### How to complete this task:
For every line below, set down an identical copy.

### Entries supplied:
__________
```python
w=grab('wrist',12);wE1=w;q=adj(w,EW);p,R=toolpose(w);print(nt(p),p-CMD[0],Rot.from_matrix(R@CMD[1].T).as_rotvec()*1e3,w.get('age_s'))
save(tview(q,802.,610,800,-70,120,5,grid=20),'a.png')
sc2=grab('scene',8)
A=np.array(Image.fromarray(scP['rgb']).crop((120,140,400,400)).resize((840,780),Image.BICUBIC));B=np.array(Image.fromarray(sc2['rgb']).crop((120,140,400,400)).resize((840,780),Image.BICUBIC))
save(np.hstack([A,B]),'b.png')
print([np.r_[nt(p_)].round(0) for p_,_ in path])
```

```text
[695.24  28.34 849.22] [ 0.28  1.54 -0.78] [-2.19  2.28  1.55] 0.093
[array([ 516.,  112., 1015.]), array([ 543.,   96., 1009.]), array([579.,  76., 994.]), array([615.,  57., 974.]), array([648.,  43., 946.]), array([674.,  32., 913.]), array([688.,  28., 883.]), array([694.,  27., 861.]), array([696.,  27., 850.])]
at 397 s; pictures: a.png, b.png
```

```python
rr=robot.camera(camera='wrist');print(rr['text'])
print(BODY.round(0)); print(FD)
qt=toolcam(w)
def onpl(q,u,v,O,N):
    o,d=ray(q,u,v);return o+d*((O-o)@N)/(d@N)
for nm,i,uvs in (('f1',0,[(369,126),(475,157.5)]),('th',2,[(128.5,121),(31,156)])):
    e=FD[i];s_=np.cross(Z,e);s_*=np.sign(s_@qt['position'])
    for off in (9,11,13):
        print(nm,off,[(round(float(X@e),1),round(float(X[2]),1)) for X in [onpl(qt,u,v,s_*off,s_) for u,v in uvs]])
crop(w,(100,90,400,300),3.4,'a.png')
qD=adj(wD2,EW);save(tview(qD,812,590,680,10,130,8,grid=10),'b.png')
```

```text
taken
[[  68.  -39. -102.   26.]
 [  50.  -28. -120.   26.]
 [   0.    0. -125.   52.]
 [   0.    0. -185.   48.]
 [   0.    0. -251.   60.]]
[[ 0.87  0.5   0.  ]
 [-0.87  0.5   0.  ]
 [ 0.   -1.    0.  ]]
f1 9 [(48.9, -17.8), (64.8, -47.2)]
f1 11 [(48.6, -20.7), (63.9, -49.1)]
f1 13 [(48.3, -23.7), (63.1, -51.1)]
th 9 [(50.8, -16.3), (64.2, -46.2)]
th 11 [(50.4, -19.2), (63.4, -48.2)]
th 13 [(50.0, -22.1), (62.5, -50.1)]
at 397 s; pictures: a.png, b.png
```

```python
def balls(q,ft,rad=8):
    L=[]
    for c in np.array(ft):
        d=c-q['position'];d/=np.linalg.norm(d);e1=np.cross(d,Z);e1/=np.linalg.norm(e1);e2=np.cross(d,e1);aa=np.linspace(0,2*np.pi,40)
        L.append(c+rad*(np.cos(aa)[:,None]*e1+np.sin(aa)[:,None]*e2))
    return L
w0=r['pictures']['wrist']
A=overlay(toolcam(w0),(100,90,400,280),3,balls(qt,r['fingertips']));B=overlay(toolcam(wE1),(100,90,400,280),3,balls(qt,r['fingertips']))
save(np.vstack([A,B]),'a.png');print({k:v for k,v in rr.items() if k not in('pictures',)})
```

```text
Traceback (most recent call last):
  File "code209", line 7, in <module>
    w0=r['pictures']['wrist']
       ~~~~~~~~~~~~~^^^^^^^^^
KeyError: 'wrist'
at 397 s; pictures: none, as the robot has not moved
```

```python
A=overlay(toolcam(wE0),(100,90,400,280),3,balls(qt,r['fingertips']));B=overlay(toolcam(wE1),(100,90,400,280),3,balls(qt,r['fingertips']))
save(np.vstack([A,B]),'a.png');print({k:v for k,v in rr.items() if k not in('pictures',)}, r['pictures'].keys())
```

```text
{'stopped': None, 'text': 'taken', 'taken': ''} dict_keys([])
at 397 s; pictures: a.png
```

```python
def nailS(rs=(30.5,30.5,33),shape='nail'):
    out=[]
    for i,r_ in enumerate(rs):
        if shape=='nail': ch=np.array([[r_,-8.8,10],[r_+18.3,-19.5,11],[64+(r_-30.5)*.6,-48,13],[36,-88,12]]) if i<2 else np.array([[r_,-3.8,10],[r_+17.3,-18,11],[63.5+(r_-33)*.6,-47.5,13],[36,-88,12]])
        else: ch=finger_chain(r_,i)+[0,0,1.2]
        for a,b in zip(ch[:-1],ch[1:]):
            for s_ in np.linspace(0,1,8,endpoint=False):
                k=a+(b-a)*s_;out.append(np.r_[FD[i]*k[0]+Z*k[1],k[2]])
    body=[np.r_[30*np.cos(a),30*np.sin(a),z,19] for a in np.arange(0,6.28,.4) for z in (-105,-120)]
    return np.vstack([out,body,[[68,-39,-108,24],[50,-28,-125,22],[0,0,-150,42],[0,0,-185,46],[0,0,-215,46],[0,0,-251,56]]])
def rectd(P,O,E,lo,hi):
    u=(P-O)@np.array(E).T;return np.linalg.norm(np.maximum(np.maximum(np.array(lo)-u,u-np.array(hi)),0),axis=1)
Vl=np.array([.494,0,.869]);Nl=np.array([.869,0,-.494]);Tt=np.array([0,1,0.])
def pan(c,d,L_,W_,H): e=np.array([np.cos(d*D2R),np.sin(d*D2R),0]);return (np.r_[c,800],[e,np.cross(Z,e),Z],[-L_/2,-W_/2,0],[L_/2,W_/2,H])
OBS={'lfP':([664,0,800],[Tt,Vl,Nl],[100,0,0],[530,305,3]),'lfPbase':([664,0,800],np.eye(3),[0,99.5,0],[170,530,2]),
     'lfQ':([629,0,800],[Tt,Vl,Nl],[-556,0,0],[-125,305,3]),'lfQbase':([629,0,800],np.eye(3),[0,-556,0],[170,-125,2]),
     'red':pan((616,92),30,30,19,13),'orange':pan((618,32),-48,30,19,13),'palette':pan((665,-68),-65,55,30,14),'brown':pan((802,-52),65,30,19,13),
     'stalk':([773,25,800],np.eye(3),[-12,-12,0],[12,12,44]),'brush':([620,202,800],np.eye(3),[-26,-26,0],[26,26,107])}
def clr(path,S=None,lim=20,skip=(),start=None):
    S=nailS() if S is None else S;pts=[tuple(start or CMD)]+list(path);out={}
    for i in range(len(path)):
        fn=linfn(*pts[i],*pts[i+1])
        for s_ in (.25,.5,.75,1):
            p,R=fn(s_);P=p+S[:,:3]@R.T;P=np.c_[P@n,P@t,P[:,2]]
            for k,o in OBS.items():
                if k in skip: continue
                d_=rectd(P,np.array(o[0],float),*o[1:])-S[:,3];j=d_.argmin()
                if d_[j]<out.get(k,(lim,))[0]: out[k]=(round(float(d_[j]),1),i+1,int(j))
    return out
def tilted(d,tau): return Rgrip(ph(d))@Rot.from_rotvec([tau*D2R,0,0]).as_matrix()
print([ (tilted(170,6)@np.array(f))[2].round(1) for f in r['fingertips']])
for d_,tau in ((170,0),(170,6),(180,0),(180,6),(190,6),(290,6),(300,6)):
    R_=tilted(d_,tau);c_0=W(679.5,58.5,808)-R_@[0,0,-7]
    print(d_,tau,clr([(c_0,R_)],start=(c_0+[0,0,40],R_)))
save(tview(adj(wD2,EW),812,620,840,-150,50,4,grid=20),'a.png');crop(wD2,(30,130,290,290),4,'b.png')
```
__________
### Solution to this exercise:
```python
w=grab('wrist',12);wE1=w;q=adj(w,EW);p,R=toolpose(w);print(nt(p),p-CMD[0],Rot.from_matrix(R@CMD[1].T).as_rotvec()*1e3,w.get('age_s'))
save(tview(q,802.,610,800,-70,120,5,grid=20),'a.png')
sc2=grab('scene',8)
A=np.array(Image.fromarray(scP['rgb']).crop((120,140,400,400)).resize((840,780),Image.BICUBIC));B=np.array(Image.fromarray(sc2['rgb']).crop((120,140,400,400)).resize((840,780),Image.BICUBIC))
save(np.hstack([A,B]),'b.png')
print([np.r_[nt(p_)].round(0) for p_,_ in path])
```

```text
[695.24  28.34 849.22] [ 0.28  1.54 -0.78] [-2.19  2.28  1.55] 0.093
[array([ 516.,  112., 1015.]), array([ 543.,   96., 1009.]), array([579.,  76., 994.]), array([615.,  57., 974.]), array([648.,  43., 946.]), array([674.,  32., 913.]), array([688.,  28., 883.]), array([694.,  27., 861.]), array([696.,  27., 850.])]
at 397 s; pictures: a.png, b.png
```

```python
rr=robot.camera(camera='wrist');print(rr['text'])
print(BODY.round(0)); print(FD)
qt=toolcam(w)
def onpl(q,u,v,O,N):
    o,d=ray(q,u,v);return o+d*((O-o)@N)/(d@N)
for nm,i,uvs in (('f1',0,[(369,126),(475,157.5)]),('th',2,[(128.5,121),(31,156)])):
    e=FD[i];s_=np.cross(Z,e);s_*=np.sign(s_@qt['position'])
    for off in (9,11,13):
        print(nm,off,[(round(float(X@e),1),round(float(X[2]),1)) for X in [onpl(qt,u,v,s_*off,s_) for u,v in uvs]])
crop(w,(100,90,400,300),3.4,'a.png')
qD=adj(wD2,EW);save(tview(qD,812,590,680,10,130,8,grid=10),'b.png')
```

```text
taken
[[  68.  -39. -102.   26.]
 [  50.  -28. -120.   26.]
 [   0.    0. -125.   52.]
 [   0.    0. -185.   48.]
 [   0.    0. -251.   60.]]
[[ 0.87  0.5   0.  ]
 [-0.87  0.5   0.  ]
 [ 0.   -1.    0.  ]]
f1 9 [(48.9, -17.8), (64.8, -47.2)]
f1 11 [(48.6, -20.7), (63.9, -49.1)]
f1 13 [(48.3, -23.7), (63.1, -51.1)]
th 9 [(50.8, -16.3), (64.2, -46.2)]
th 11 [(50.4, -19.2), (63.4, -48.2)]
th 13 [(50.0, -22.1), (62.5, -50.1)]
at 397 s; pictures: a.png, b.png
```

```python
def balls(q,ft,rad=8):
    L=[]
    for c in np.array(ft):
        d=c-q['position'];d/=np.linalg.norm(d);e1=np.cross(d,Z);e1/=np.linalg.norm(e1);e2=np.cross(d,e1);aa=np.linspace(0,2*np.pi,40)
        L.append(c+rad*(np.cos(aa)[:,None]*e1+np.sin(aa)[:,None]*e2))
    return L
w0=r['pictures']['wrist']
A=overlay(toolcam(w0),(100,90,400,280),3,balls(qt,r['fingertips']));B=overlay(toolcam(wE1),(100,90,400,280),3,balls(qt,r['fingertips']))
save(np.vstack([A,B]),'a.png');print({k:v for k,v in rr.items() if k not in('pictures',)})
```

```text
Traceback (most recent call last):
  File "code209", line 7, in <module>
    w0=r['pictures']['wrist']
       ~~~~~~~~~~~~~^^^^^^^^^
KeyError: 'wrist'
at 397 s; pictures: none, as the robot has not moved
```

```python
A=overlay(toolcam(wE0),(100,90,400,280),3,balls(qt,r['fingertips']));B=overlay(toolcam(wE1),(100,90,400,280),3,balls(qt,r['fingertips']))
save(np.vstack([A,B]),'a.png');print({k:v for k,v in rr.items() if k not in('pictures',)}, r['pictures'].keys())
```

```text
{'stopped': None, 'text': 'taken', 'taken': ''} dict_keys([])
at 397 s; pictures: a.png
```

```python
def nailS(rs=(30.5,30.5,33),shape='nail'):
    out=[]
    for i,r_ in enumerate(rs):
        if shape=='nail': ch=np.array([[r_,-8.8,10],[r_+18.3,-19.5,11],[64+(r_-30.5)*.6,-48,13],[36,-88,12]]) if i<2 else np.array([[r_,-3.8,10],[r_+17.3,-18,11],[63.5+(r_-33)*.6,-47.5,13],[36,-88,12]])
        else: ch=finger_chain(r_,i)+[0,0,1.2]
        for a,b in zip(ch[:-1],ch[1:]):
            for s_ in np.linspace(0,1,8,endpoint=False):
                k=a+(b-a)*s_;out.append(np.r_[FD[i]*k[0]+Z*k[1],k[2]])
    body=[np.r_[30*np.cos(a),30*np.sin(a),z,19] for a in np.arange(0,6.28,.4) for z in (-105,-120)]
    return np.vstack([out,body,[[68,-39,-108,24],[50,-28,-125,22],[0,0,-150,42],[0,0,-185,46],[0,0,-215,46],[0,0,-251,56]]])
def rectd(P,O,E,lo,hi):
    u=(P-O)@np.array(E).T;return np.linalg.norm(np.maximum(np.maximum(np.array(lo)-u,u-np.array(hi)),0),axis=1)
Vl=np.array([.494,0,.869]);Nl=np.array([.869,0,-.494]);Tt=np.array([0,1,0.])
def pan(c,d,L_,W_,H): e=np.array([np.cos(d*D2R),np.sin(d*D2R),0]);return (np.r_[c,800],[e,np.cross(Z,e),Z],[-L_/2,-W_/2,0],[L_/2,W_/2,H])
OBS={'lfP':([664,0,800],[Tt,Vl,Nl],[100,0,0],[530,305,3]),'lfPbase':([664,0,800],np.eye(3),[0,99.5,0],[170,530,2]),
     'lfQ':([629,0,800],[Tt,Vl,Nl],[-556,0,0],[-125,305,3]),'lfQbase':([629,0,800],np.eye(3),[0,-556,0],[170,-125,2]),
     'red':pan((616,92),30,30,19,13),'orange':pan((618,32),-48,30,19,13),'palette':pan((665,-68),-65,55,30,14),'brown':pan((802,-52),65,30,19,13),
     'stalk':([773,25,800],np.eye(3),[-12,-12,0],[12,12,44]),'brush':([620,202,800],np.eye(3),[-26,-26,0],[26,26,107])}
def clr(path,S=None,lim=20,skip=(),start=None):
    S=nailS() if S is None else S;pts=[tuple(start or CMD)]+list(path);out={}
    for i in range(len(path)):
        fn=linfn(*pts[i],*pts[i+1])
        for s_ in (.25,.5,.75,1):
            p,R=fn(s_);P=p+S[:,:3]@R.T;P=np.c_[P@n,P@t,P[:,2]]
            for k,o in OBS.items():
                if k in skip: continue
                d_=rectd(P,np.array(o[0],float),*o[1:])-S[:,3];j=d_.argmin()
                if d_[j]<out.get(k,(lim,))[0]: out[k]=(round(float(d_[j]),1),i+1,int(j))
    return out
def tilted(d,tau): return Rgrip(ph(d))@Rot.from_rotvec([tau*D2R,0,0]).as_matrix()
print([ (tilted(170,6)@np.array(f))[2].round(1) for f in r['fingertips']])
for d_,tau in ((170,0),(170,6),(180,0),(180,6),(190,6),(290,6),(300,6)):
    R_=tilted(d_,tau);c_0=W(679.5,58.5,808)-R_@[0,0,-7]
    print(d_,tau,clr([(c_0,R_)],start=(c_0+[0,0,40],R_)))
save(tview(adj(wD2,EW),812,620,840,-150,50,4,grid=20),'a.png');crop(wD2,(30,130,290,290),4,'b.png')
```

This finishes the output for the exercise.